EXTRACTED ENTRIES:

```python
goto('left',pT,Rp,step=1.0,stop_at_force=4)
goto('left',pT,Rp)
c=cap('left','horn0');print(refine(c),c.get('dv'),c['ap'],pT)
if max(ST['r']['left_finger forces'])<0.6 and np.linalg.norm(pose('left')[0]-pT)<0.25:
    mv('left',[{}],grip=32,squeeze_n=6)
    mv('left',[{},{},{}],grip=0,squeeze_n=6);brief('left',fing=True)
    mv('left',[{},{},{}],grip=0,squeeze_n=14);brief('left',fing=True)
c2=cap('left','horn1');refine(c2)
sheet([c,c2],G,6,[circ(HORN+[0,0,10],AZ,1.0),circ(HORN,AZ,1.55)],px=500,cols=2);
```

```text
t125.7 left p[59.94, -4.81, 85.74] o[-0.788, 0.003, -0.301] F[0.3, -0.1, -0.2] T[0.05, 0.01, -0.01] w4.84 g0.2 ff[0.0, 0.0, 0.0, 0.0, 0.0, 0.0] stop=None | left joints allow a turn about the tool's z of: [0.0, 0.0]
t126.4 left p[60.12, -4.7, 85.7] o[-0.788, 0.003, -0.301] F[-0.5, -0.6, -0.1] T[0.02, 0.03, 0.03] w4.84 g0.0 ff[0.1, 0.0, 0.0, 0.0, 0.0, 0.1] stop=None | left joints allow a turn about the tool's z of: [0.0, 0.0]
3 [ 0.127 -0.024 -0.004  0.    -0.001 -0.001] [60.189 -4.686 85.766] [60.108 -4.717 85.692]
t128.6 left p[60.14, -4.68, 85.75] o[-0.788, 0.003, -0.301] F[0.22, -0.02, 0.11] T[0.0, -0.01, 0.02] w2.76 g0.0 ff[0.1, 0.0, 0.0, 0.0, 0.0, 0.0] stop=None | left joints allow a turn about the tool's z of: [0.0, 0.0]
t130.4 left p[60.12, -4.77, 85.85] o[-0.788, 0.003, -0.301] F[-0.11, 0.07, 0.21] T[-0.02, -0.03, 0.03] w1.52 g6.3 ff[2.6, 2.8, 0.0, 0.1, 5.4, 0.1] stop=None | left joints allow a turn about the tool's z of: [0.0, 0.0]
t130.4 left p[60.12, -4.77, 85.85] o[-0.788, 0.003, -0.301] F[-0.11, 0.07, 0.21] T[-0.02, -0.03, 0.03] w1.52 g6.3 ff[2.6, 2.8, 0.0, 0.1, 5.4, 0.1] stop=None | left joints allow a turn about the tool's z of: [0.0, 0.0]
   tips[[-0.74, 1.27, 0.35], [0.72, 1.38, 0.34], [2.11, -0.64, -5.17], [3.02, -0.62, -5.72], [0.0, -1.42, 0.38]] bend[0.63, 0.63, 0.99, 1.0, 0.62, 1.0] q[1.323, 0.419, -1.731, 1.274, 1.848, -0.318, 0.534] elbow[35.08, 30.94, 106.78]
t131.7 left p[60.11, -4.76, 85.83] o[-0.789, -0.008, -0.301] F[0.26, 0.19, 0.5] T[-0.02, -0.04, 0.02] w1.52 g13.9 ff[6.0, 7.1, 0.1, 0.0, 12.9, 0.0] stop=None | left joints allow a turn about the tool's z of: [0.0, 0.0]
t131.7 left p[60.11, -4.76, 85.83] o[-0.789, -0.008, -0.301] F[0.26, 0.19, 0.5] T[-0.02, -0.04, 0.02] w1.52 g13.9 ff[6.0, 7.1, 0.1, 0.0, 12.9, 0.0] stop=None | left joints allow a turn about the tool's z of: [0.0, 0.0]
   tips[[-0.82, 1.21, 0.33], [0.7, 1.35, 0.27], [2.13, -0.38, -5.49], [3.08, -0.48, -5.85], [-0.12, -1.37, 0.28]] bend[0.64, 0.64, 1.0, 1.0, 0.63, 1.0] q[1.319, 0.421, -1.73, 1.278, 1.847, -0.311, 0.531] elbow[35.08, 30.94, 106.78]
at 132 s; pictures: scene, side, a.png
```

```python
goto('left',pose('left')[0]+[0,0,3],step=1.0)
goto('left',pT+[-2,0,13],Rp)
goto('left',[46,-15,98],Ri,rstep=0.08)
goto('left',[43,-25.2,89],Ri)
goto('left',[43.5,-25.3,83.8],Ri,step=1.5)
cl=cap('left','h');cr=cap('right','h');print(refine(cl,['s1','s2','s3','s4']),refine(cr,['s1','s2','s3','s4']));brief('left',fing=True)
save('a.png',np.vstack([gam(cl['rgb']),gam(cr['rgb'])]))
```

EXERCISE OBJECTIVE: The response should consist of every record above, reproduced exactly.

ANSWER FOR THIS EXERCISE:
```python
goto('left',pT,Rp,step=1.0,stop_at_force=4)
goto('left',pT,Rp)
c=cap('left','horn0');print(refine(c),c.get('dv'),c['ap'],pT)
if max(ST['r']['left_finger forces'])<0.6 and np.linalg.norm(pose('left')[0]-pT)<0.25:
    mv('left',[{}],grip=32,squeeze_n=6)
    mv('left',[{},{},{}],grip=0,squeeze_n=6);brief('left',fing=True)
    mv('left',[{},{},{}],grip=0,squeeze_n=14);brief('left',fing=True)
c2=cap('left','horn1');refine(c2)
sheet([c,c2],G,6,[circ(HORN+[0,0,10],AZ,1.0),circ(HORN,AZ,1.55)],px=500,cols=2);
```

```text
t125.7 left p[59.94, -4.81, 85.74] o[-0.788, 0.003, -0.301] F[0.3, -0.1, -0.2] T[0.05, 0.01, -0.01] w4.84 g0.2 ff[0.0, 0.0, 0.0, 0.0, 0.0, 0.0] stop=None | left joints allow a turn about the tool's z of: [0.0, 0.0]
t126.4 left p[60.12, -4.7, 85.7] o[-0.788, 0.003, -0.301] F[-0.5, -0.6, -0.1] T[0.02, 0.03, 0.03] w4.84 g0.0 ff[0.1, 0.0, 0.0, 0.0, 0.0, 0.1] stop=None | left joints allow a turn about the tool's z of: [0.0, 0.0]
3 [ 0.127 -0.024 -0.004  0.    -0.001 -0.001] [60.189 -4.686 85.766] [60.108 -4.717 85.692]
t128.6 left p[60.14, -4.68, 85.75] o[-0.788, 0.003, -0.301] F[0.22, -0.02, 0.11] T[0.0, -0.01, 0.02] w2.76 g0.0 ff[0.1, 0.0, 0.0, 0.0, 0.0, 0.0] stop=None | left joints allow a turn about the tool's z of: [0.0, 0.0]
t130.4 left p[60.12, -4.77, 85.85] o[-0.788, 0.003, -0.301] F[-0.11, 0.07, 0.21] T[-0.02, -0.03, 0.03] w1.52 g6.3 ff[2.6, 2.8, 0.0, 0.1, 5.4, 0.1] stop=None | left joints allow a turn about the tool's z of: [0.0, 0.0]
t130.4 left p[60.12, -4.77, 85.85] o[-0.788, 0.003, -0.301] F[-0.11, 0.07, 0.21] T[-0.02, -0.03, 0.03] w1.52 g6.3 ff[2.6, 2.8, 0.0, 0.1, 5.4, 0.1] stop=None | left joints allow a turn about the tool's z of: [0.0, 0.0]
   tips[[-0.74, 1.27, 0.35], [0.72, 1.38, 0.34], [2.11, -0.64, -5.17], [3.02, -0.62, -5.72], [0.0, -1.42, 0.38]] bend[0.63, 0.63, 0.99, 1.0, 0.62, 1.0] q[1.323, 0.419, -1.731, 1.274, 1.848, -0.318, 0.534] elbow[35.08, 30.94, 106.78]
t131.7 left p[60.11, -4.76, 85.83] o[-0.789, -0.008, -0.301] F[0.26, 0.19, 0.5] T[-0.02, -0.04, 0.02] w1.52 g13.9 ff[6.0, 7.1, 0.1, 0.0, 12.9, 0.0] stop=None | left joints allow a turn about the tool's z of: [0.0, 0.0]
t131.7 left p[60.11, -4.76, 85.83] o[-0.789, -0.008, -0.301] F[0.26, 0.19, 0.5] T[-0.02, -0.04, 0.02] w1.52 g13.9 ff[6.0, 7.1, 0.1, 0.0, 12.9, 0.0] stop=None | left joints allow a turn about the tool's z of: [0.0, 0.0]
   tips[[-0.82, 1.21, 0.33], [0.7, 1.35, 0.27], [2.13, -0.38, -5.49], [3.08, -0.48, -5.85], [-0.12, -1.37, 0.28]] bend[0.64, 0.64, 1.0, 1.0, 0.63, 1.0] q[1.319, 0.421, -1.73, 1.278, 1.847, -0.311, 0.531] elbow[35.08, 30.94, 106.78]
at 132 s; pictures: scene, side, a.png
```

```python
goto('left',pose('left')[0]+[0,0,3],step=1.0)
goto('left',pT+[-2,0,13],Rp)
goto('left',[46,-15,98],Ri,rstep=0.08)
goto('left',[43,-25.2,89],Ri)
goto('left',[43.5,-25.3,83.8],Ri,step=1.5)
cl=cap('left','h');cr=cap('right','h');print(refine(cl,['s1','s2','s3','s4']),refine(cr,['s1','s2','s3','s4']));brief('left',fing=True)
save('a.png',np.vstack([gam(cl['rgb']),gam(cr['rgb'])]))
```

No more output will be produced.